For the most part, AMC Networks is done being viewed as a cable television network brand.
The company has charted a course where the AMC Networks brand name is synonymous with quality entertainment — scripted dramas and thrillers that can reach consumers beyond its flagship AMC cable network, on whatever platform they choose.
The transformation is not only a next-generation evolution of a famed TV brand — it is necessary to ensure the survival of AMC Networks as the cable and satellite industry suffers from higher churn that eats into once-lucrative distribution fees for broadcasters.
In its earnings release for the fourth quarter (Q4) of the year, AMC Networks said it took a total impairment charge of nearly $400 million during 2024, largely associated with its linear cable networks. That includes a $269 million hit based on the de-valuation of its cable networks business, which includes BBC America — now fully owned by AMC — as well as IFC, Shudder, Sundance TV and We TV.
For the year, AMC Networks revenue fell 6 percent to just north of $2.4 billion. But, as with most entertainment companies these days, streaming is a bigger part of their business, with streaming-related revenue increasing 7 percent to $603 million.
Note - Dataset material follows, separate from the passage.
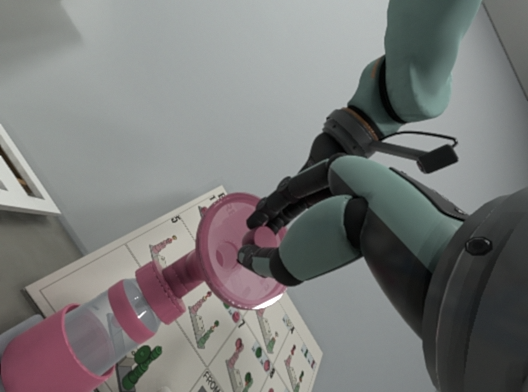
In some ways, the health of AMC Networks’ streaming business is tied to the cable and satellite industry. Like other companies, the network has effectuated new distribution deals with pay TV operators that allow customers who receive AMC Networks cable channels to also receive the ad-supported version of its cornerstone streaming service, AMC Plus, without anything extra.
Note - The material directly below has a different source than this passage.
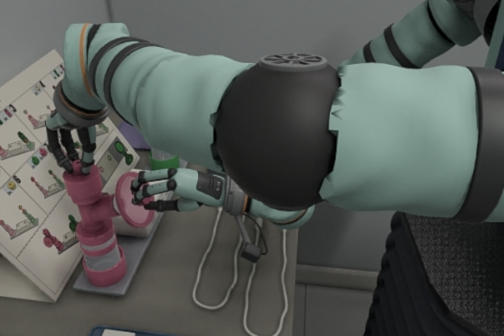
The move is a value-add for the pay TV industry, allowing them to market free access to a streaming service that would otherwise cost users around $7 per month if they purchased it on their own. For AMC Networks, it allows the company to position the ad-supported tier of its service as having greater reach, a factor that is likely to attract more advertisers.
The number of direct-to-consumer streaming subscribers increased 8 percent to 12.4 million by the end of Q4, though the figure doesn’t include pay TV customers of services like Philo and Charter’s Spectrum TV who receive access to AMC Plus as part of their subscription.
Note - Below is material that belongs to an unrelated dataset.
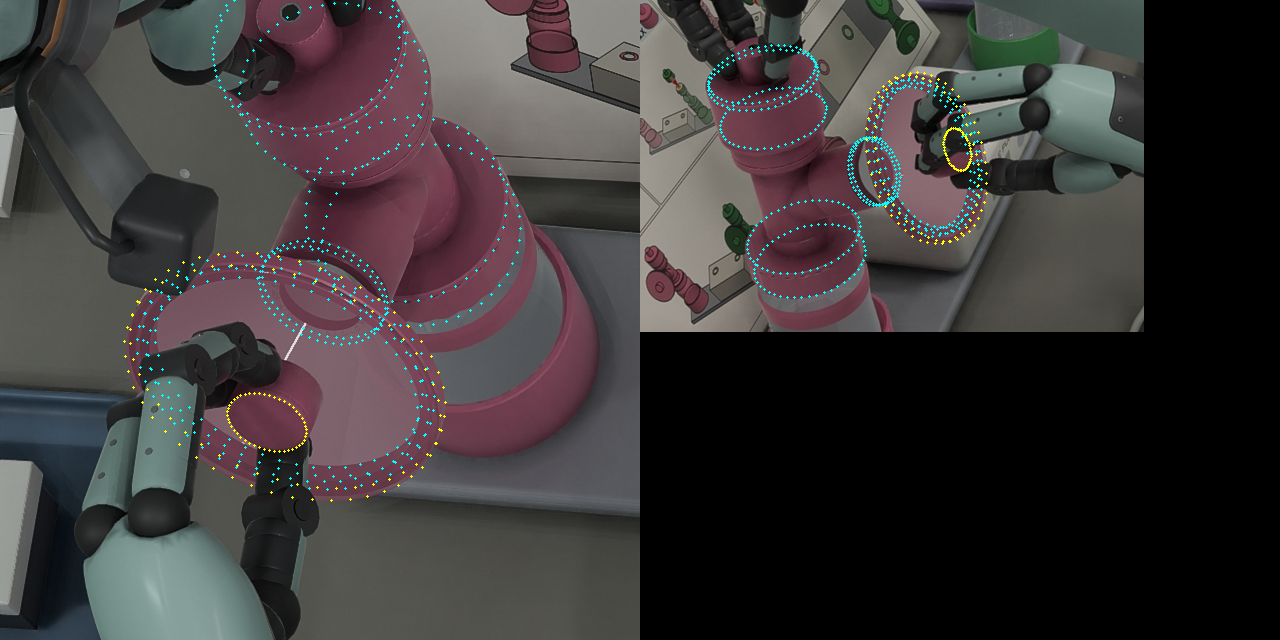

AMC Networks is also focused on building out its portfolio of free, ad-supported streaming TV (FAST) channels, where it repurposes some of its content library to reach frugal consumers. Channels like AMC en Español and Allblk Gems also serve as a marketing opportunity for AMC Plus, and gives AMC Networks even more advertising inventory to offer brands and marketers.
That said, the company is still working to tap into the full potential of connected TV advertising. Revenue related to advertising dropped 11 percent to $561 million by the end of Q4, with the company citing “linear ratings declines and a challenging entertainment advertising marketplace,” which was only partially offset by its streaming products and services.
Streaming is just one part of the evolution. The other involves developing content for other players in the space. The AMC Networks-produced sci-fi thriller “Silo” proved to be a hit for Apple TV Plus in its first season, and the company quickly signed a deal with the tech giant to produce a second series, which began streaming late last year.
The delivery of Silo to Apple TV was logged in Q3, and few other orders came in, with AMC Networks posting a 19 percent year-over decrease in content licensing revenue, ending Q4 with $277 million attributed to that part of the business.
But AMC Networks executives want to make one thing clear: The company is open for business, and they are laser-focused on producing top-notch series for anyone willing to buy them, not just their own services.